Confession No. 2: About That Holiday Homework...

I am not a big fan of competition. I'm ridiculously competitive, but I abhor competition. Particularly when it's the high stakes, all-or-nothing kind of competition. So the VCE system? Not my gig.

For those of you who don't know, the VCE (Victorian Certificate of Education) is the system under which the final two years of high school are run in my state. At the end of the whole ordeal, we each get a score (referred to as an ATAR score) that determines which courses we're given entry into at a tertiary level.

The kicker? The entire system is bell curved. That means your ATAR score is entirely dependant on how everyone else in the state goes. Essentially, it's a giant competition. And a very high stakes one at that.

So, to put it mildly, I am finding the whole situation more than a little difficult.

Which leads to some... questionable decision making.

Confession time: I haven't touched any of my holiday homework yet.

The questionable decision making is as follows; for some reason, my thought process upon being faced with compulsory and important competition is that if I just don't try, it's okay when I fail.

Basically, my line of thinking is that it's much worse to try hard and do poorly than it is to just not bother and crash and burn. If I expect a low result because I give it minimum effort, it's okay!

Which would be fine, if I actually followed that line of thinking through. Instead, I think that right up until the night before everything is due, when I suddenly panic and rush to finish everything because "oh my God I need the best marks possible!"

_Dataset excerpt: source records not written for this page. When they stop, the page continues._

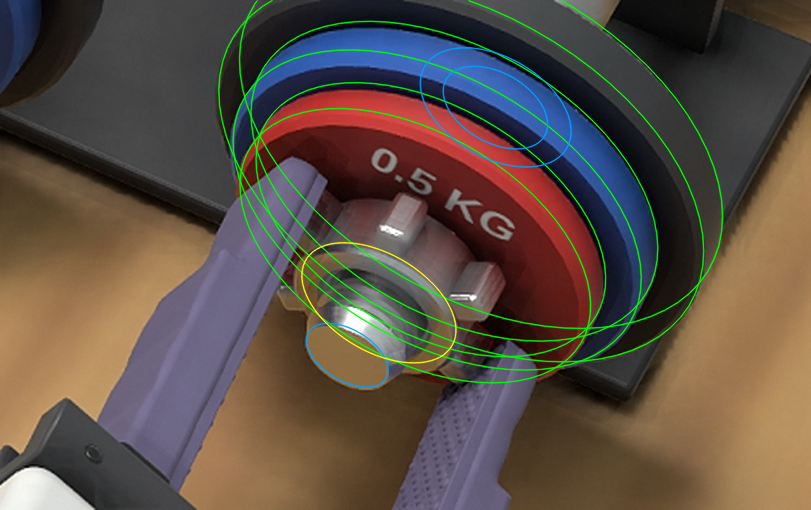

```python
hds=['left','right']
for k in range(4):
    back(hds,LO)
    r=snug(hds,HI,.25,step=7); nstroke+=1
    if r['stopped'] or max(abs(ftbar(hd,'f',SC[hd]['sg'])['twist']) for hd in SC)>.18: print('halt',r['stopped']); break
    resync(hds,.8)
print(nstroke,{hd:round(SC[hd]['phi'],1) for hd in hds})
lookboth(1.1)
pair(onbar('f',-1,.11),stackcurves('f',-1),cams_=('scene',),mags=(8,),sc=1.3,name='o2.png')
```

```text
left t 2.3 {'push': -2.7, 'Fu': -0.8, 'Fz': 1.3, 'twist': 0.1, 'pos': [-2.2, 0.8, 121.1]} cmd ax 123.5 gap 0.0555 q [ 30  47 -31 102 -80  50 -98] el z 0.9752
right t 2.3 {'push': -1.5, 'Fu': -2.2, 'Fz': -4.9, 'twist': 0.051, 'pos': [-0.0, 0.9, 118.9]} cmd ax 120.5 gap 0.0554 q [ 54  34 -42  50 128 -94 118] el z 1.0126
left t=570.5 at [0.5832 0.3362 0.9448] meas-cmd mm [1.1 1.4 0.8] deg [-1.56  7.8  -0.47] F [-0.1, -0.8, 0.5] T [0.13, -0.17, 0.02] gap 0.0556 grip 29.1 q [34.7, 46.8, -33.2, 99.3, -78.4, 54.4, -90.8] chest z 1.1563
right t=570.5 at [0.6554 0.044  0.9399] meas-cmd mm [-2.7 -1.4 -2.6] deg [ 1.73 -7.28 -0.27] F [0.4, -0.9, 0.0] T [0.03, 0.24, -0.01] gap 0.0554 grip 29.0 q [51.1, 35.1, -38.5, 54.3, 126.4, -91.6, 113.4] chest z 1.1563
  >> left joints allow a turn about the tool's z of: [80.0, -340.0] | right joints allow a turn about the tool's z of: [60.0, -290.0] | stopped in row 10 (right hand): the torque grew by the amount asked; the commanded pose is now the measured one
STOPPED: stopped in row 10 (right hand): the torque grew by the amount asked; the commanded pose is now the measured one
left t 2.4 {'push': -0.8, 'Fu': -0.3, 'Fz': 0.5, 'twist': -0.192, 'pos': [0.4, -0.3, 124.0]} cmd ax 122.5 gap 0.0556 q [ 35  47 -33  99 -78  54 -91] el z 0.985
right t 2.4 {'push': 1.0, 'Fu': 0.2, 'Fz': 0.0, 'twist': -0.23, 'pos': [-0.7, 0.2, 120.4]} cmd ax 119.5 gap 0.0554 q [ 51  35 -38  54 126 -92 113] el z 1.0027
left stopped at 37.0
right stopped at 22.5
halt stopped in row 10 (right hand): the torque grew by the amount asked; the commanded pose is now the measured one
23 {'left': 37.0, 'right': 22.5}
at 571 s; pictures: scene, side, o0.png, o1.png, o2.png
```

It tends to run in circles.

So here's my question(s): am I the only one who does this? Can I stop doing it? If I make a commitment, here and now, to do my homework the minute I get it, will I stick to it?

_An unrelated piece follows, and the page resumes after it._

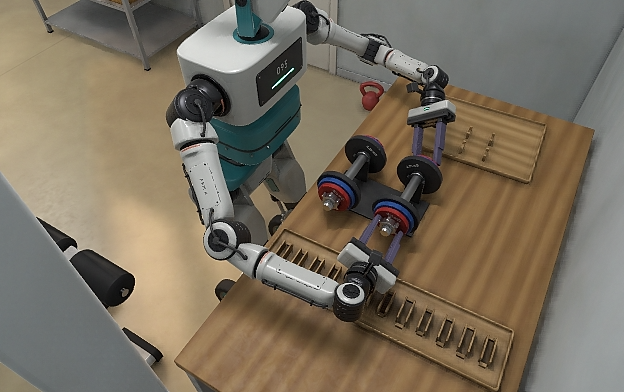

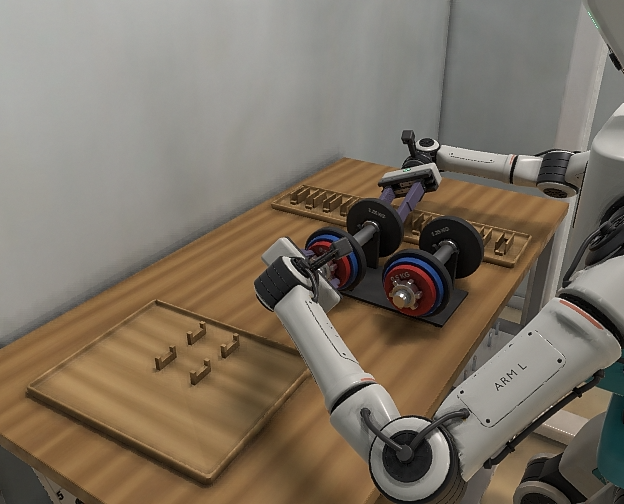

Answer: probably not. Realistically, I still have a life. I still have a job and dance and sometimes I just want to come home and watch Friends and eat ice cream after I've had a crappy day. But to get where I want to be, I need to break this particular line of thinking.

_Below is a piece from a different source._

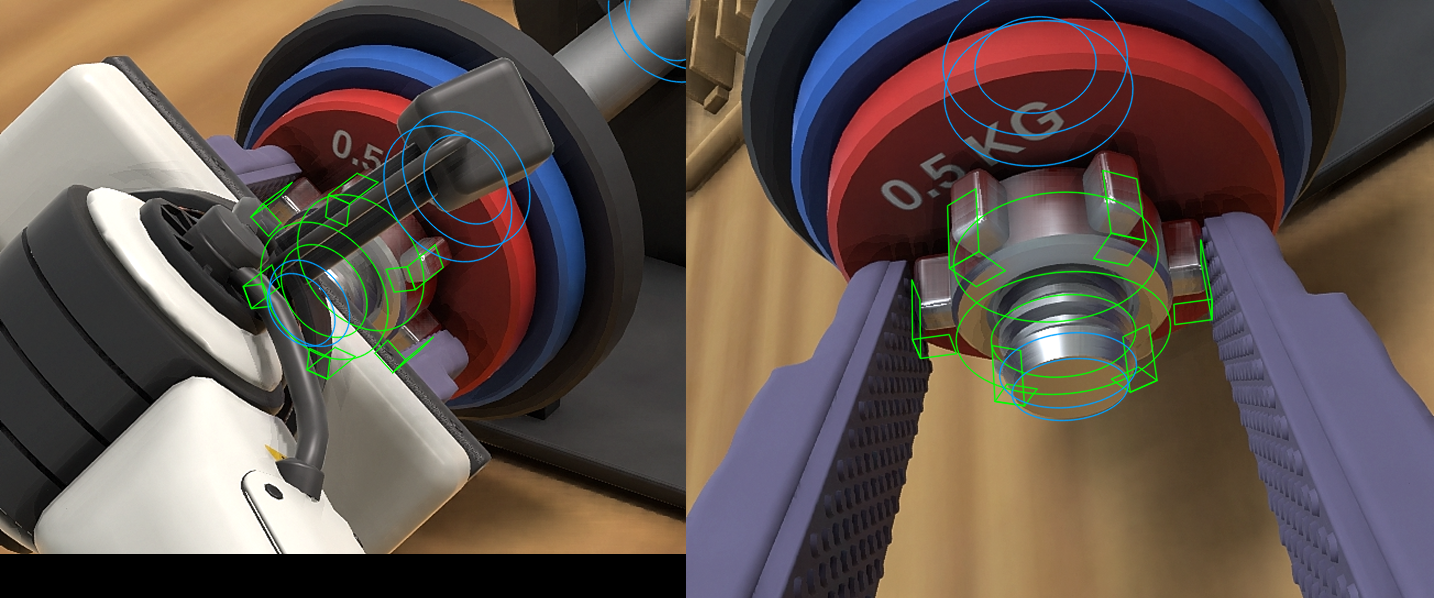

I need to be less afraid of failure.

This isn't going to happen overnight. In fact, it will probably be an issue I face all my life. But I've been afraid of many things before, and I've conquered all of them. There's only one way to do it; face it.

So really, my commitment isn't to do every piece of homework as soon as I get it (which is just unfeasible). My commitment is, instead, to deconstructing the idea that if I just don't try, it's okay when I fail. My commitment is to face my fear of failure. My commitment is to learn from my mistakes.

Hopefully, it's a commitment I can follow through on.